Project Summary/Abstract Individuals with a supernumerary X chromosome such as those with Klinefelter syndrome (XXY) or Triple X syndrome (XXX) often have congenital abnormalities that include reduced neurological function. The presence of extra copies of the X chromosome results in extra copies of genes that escape X inactivation. Thus, abnormally high dosage of escape genes is an attractive target for the causation of phenotypes seen in common supernumerary X syndromes. KDM5C, one of the genes that escapes X inactivation, represents a particularly attractive candidate because it is a dosage-sensitive master regulator important for promoter and enhancer regulation and neurological function. Indeed, patients with deletion or duplication of the gene have intellectual disability. To address the role of Kdm5c over expression we will employ a unique mouse model with skewed X inactivation and precise over expression of Kdm5c due to insertion of one extra copy of the gene. Other animal models of Klinefelter or Triple X syndromes have been reported, however it is impossible to determine the effects of increased dosage of a particular escape gene in such models since the entire cohort of escape genes is overexpressed. It is probable that neurological phenotypes observed in supernumerary X syndromes stem from developmental defects during embryogenesis. Thus, to determine the effects of Kdm5c over expression on the pathways critical for neurogenesis we use a novel mouse model which specifically over expresses Kdm5c and monitor in vivo genetic and epigenetic changes genome-wide during neural development at critical time points associated with neurogenesis in the embryo. Gene expression changes and epigenetic changes will be integrated to identify and map genes and controlling elements affected by over expression of Kdm5c. Our goals are to determine whether gene expression and epigenetic modifications are dysregulated during neurodevelopment in embryos where Kdm5c is over expressed. Our comprehensive in vivo approaches will provide new insights in understanding the role of escape gene dosage in relevant neurological phenotypes manifested in common X chromosome aneuploidy syndromes.

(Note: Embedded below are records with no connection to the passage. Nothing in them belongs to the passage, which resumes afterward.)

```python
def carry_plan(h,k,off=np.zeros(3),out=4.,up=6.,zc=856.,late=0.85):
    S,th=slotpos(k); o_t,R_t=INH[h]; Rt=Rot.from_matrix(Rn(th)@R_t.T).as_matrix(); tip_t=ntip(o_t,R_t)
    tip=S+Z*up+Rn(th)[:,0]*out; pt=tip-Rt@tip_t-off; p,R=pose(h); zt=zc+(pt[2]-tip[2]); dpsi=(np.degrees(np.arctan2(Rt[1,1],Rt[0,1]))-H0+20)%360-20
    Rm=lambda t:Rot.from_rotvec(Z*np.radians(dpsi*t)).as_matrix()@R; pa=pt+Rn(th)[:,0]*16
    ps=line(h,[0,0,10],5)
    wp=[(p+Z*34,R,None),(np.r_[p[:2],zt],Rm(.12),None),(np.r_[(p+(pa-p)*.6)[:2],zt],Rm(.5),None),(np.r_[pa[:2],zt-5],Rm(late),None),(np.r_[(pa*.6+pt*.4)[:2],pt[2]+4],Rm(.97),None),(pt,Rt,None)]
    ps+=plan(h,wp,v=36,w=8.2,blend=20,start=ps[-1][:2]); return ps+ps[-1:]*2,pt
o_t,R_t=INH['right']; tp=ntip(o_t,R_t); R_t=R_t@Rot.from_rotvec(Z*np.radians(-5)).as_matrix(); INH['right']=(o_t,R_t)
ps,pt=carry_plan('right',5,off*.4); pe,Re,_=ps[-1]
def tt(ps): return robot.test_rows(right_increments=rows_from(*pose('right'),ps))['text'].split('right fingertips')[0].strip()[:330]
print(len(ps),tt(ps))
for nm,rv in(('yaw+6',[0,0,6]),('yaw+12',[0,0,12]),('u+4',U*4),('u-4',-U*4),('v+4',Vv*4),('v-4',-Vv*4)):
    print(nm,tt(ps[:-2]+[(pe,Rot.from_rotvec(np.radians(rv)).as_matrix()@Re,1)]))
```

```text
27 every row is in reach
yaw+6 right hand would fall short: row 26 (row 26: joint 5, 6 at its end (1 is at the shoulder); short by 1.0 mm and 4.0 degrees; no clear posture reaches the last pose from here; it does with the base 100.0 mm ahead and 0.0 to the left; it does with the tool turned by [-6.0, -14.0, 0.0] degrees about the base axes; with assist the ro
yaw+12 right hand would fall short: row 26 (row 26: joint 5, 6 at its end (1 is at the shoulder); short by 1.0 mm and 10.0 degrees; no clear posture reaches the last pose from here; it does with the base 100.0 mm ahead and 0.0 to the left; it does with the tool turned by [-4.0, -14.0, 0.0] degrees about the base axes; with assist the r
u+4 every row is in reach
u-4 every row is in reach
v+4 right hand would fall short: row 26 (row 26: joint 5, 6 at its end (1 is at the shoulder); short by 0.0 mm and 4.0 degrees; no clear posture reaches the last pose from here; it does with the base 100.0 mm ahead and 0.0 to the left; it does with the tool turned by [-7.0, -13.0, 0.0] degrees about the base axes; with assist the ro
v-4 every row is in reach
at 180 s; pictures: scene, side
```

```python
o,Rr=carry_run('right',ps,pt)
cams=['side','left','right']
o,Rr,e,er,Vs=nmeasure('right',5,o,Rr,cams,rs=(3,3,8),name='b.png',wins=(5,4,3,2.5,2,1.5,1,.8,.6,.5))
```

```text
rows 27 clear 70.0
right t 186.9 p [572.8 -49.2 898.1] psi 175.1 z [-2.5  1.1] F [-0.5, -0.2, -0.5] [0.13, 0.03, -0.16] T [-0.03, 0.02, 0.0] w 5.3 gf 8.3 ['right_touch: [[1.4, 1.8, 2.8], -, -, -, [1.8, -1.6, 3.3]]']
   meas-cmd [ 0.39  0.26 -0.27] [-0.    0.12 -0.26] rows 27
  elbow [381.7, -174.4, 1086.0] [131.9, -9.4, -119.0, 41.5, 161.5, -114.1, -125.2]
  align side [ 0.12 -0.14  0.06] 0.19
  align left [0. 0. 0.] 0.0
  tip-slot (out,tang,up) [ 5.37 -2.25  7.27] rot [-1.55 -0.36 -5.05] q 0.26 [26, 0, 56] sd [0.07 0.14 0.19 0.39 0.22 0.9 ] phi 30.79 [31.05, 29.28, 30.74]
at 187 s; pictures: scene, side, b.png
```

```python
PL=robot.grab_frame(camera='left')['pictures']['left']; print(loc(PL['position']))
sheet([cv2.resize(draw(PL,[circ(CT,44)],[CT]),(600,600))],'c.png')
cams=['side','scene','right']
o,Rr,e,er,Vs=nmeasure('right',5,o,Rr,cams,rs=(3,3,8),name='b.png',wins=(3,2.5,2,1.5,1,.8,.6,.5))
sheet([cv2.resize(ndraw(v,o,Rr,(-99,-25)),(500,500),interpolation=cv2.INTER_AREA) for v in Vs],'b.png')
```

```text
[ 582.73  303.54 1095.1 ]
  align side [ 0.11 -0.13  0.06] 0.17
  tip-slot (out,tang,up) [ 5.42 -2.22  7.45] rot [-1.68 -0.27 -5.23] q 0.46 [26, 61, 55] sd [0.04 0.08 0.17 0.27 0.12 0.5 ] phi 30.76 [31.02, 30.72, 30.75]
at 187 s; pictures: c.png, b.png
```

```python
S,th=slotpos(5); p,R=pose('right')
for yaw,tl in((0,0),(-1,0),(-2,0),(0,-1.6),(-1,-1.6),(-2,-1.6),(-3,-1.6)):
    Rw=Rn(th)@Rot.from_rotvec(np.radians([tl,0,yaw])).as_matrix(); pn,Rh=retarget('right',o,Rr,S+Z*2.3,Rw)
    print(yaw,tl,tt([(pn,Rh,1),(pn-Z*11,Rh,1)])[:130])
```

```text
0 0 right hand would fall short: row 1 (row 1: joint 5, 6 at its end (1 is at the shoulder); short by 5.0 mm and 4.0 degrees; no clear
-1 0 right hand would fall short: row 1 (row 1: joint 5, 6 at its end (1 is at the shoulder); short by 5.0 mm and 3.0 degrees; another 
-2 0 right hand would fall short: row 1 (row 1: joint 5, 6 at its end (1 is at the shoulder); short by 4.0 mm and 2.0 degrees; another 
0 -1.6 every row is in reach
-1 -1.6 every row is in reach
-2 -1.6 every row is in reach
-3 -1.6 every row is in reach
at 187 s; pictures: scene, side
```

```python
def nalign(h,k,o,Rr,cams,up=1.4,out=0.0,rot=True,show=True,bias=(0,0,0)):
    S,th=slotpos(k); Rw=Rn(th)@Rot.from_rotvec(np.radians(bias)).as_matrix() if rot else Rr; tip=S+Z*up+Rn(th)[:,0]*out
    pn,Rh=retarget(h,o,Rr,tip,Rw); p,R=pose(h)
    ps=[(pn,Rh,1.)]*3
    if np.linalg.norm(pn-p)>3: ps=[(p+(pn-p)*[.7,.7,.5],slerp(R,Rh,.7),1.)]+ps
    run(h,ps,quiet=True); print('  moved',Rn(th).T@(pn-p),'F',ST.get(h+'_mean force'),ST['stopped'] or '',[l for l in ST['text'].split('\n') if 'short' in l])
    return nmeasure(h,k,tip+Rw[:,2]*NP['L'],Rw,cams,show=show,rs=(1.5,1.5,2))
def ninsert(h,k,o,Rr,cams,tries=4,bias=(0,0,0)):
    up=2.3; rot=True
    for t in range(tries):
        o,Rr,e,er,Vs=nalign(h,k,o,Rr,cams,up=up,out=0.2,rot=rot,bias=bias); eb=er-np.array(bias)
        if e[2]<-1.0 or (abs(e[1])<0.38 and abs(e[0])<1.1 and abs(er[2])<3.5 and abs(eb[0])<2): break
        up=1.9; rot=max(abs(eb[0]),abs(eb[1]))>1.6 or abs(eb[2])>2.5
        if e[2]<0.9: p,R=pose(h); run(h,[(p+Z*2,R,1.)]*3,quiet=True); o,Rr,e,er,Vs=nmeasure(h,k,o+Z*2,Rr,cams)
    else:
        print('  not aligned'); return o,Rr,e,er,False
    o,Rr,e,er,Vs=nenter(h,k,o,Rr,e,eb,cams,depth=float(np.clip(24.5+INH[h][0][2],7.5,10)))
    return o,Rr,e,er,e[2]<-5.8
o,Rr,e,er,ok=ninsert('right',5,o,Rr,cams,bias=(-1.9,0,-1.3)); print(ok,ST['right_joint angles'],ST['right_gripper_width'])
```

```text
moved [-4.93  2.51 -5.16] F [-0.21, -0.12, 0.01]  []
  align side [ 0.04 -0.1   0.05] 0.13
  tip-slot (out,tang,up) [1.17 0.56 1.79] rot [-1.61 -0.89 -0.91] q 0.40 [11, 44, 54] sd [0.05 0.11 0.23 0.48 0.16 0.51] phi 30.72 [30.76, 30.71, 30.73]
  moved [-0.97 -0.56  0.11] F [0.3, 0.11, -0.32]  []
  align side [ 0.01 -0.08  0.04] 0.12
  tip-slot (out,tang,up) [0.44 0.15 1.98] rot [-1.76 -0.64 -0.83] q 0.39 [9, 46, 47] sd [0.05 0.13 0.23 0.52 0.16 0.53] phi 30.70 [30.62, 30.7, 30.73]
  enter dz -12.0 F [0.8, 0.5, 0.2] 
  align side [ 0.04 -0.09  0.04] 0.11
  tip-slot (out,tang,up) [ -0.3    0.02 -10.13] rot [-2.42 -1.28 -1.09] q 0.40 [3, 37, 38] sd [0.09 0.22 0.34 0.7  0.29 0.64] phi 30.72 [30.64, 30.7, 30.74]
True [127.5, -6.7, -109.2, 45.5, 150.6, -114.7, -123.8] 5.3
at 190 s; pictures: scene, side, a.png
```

项目总结/摘要 具有额外X染色体的个体，如Klinefelter综合征（XXY）或三重X 综合征（XXX）通常具有先天性异常，包括神经功能降低。存在 X染色体的额外拷贝导致逃避X失活的基因的额外拷贝。因此， 高剂量的逃逸基因是一个有吸引力的目标的原因表型常见的 多余X综合征KDM 5C是逃避X失活的基因之一，代表了一个特别重要的基因。 有吸引力的候选物，因为它是对启动子和增强子重要的剂量敏感的主调节剂 调节和神经功能。事实上，该基因缺失或重复的患者具有智力缺陷， 残疾。 为了解决Kdm 5c过度表达的作用，我们将采用一种具有偏斜X失活的独特小鼠模型 以及由于插入了一个额外拷贝的基因而导致的Kdm 5c的精确过表达。其他动物模型 Klinefelter综合征或三X综合征已有报道，但不可能确定 在这样的模型中增加特定逃逸基因的剂量，因为整个逃逸基因组是 过度表达 在额外X综合征中观察到的神经系统表型可能源于发育 胚胎发育过程中的缺陷。因此，为了确定Kdm 5c过表达对关键通路的影响， 对于神经发生，我们使用一种新的小鼠模型，其特异性过表达Kdm 5c并在体内监测 在神经发育过程中的关键时间点， 胚胎中的神经发生基因表达变化和表观遗传变化将被整合，以识别和 定位受Kdm 5c过表达影响的基因和控制元件。 我们的目标是确定基因表达和表观遗传修饰是否失调， 在Kdm 5c过度表达的胚胎中的神经发育。我们全面的体内方法将 为理解逃逸基因剂量在相关神经表型中的作用提供了新的见解 表现为常见的X染色体非整倍体综合征。